I spent more time with Randi at TAM, at his home in Florida, on a cruise around Alaska, and at events across Europe and Australia, and I got to know him as a sweet, kind, and complicated person. He treated everyone he met as the most important audience he’d ever have. He would randomly perform sleight of hand to the delight of everyone around him and needed no encouragement to launch into fascinating stories from his long and weird life. I saw him perform the same magic tricks dozens of times, and even well into his 80s I never saw his wrinkled hands slip up. I heard him tell the same stories dozens of times, and, as a true performer does, he only made the details more interesting and engaging each time.
Randi always insisted he wasn’t a “debunker,” because that assumed he came from a perspective of disbelief and not scientific objectivity. But he was a debunker in that very sense. Despite striving to correct for his own biases in investigations, he was a fervent disbeliever of pretty much everything. He even doubted climate change at first, and it took a lot of convincing to bring him around.
Perhaps it was that stubborn disbelief that led to our eventual falling-out nearly a decade ago. As one of the more prominent female skeptics, I began campaigning for the male majority in the movement to be more accepting of (or to at least to stop randomly groping and awkwardly propositioning) women. Many men pushed back, sending me rape and death threats. When a man announced on Twitter a few days prior to 2011’s TAM that he planned to “cop a feel” if he saw me, Randi refused to even bar the man from attending. I felt like it was too late to drop out, so I attended and felt awful the entire time. I didn’t go anywhere alone. It was the last time I spoke at TAM.

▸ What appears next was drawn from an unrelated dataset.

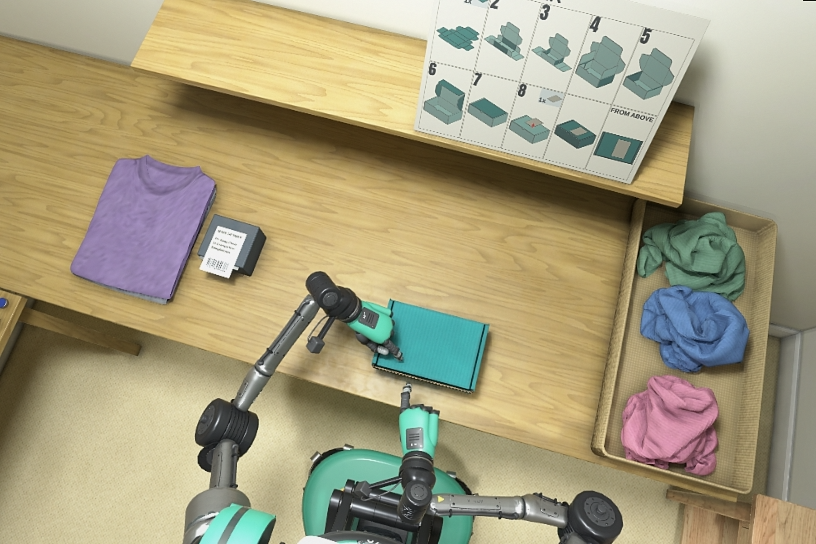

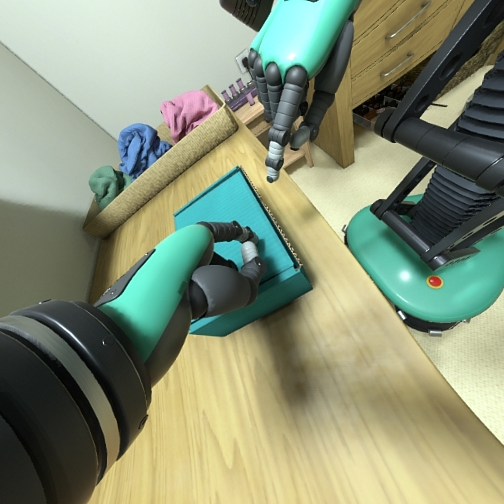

Privately, Randi apparently complained to mutual friends about me pushing feminism, trying to change the culture of the movement that he had fostered for the past few decades. He thought that by asking skeptics to be better, I was making the movement look worse. I suppose I was, and in the years that followed the attendance at his conference dropped and Randi’s organization, the James Randi Educational Foundation, officially blamed me for scaring women away. Randi retired from JREF later, and though there were people involved who wanted it to go on as a charitable organization, it quietly disappeared.
We went years without speaking. The last time I saw him was at a mutual friend’s New Year’s party to ring in 2018. I was nervous but decided to say hello. He gave me a big hug and a smile. I don’t know if it was genuine or if it was simply Randi’s incredibly well-honed ability to make everyone feel seen and appreciated in his presence.

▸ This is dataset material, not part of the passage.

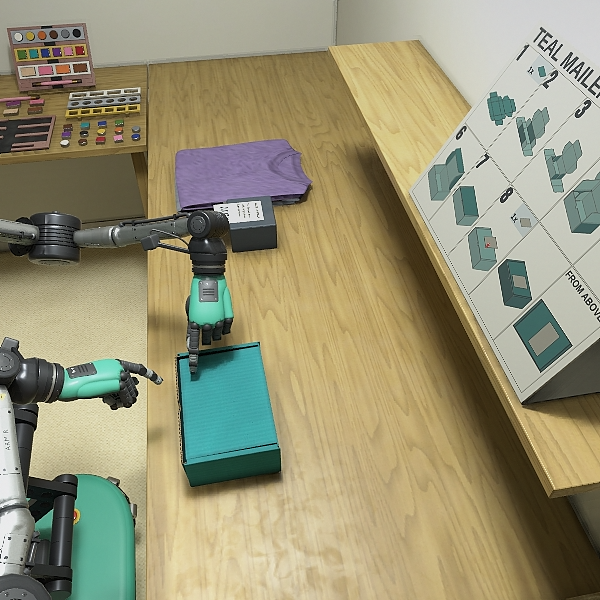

Back when things were good between us, I was so proud to be a part of what I thought was a movement with truly unlimited growth. The job of skepticism is never done, a fact that has never been clearer. Getting people to think critically about Bigfoot may be fun, but getting them to think critically about politicians, or prejudice, or pandemics, is absolutely necessary.
I mourn for Randi, but I also mourn for what could have become of the movement he fathered. His undeniable charisma and showmanship motivated thousands to care about skepticism, but his stubbornness and inability to adapt may have doomed the skeptic movement to extinction. My hope for his legacy is that someone can pick up the good that he taught, discard the bad, and continue to inspire people to be better critical thinkers. It’s the only afterlife he has.
Correction, Nov. 9, 2020: This piece originally misspelled Narendra Dabholkar’s last name.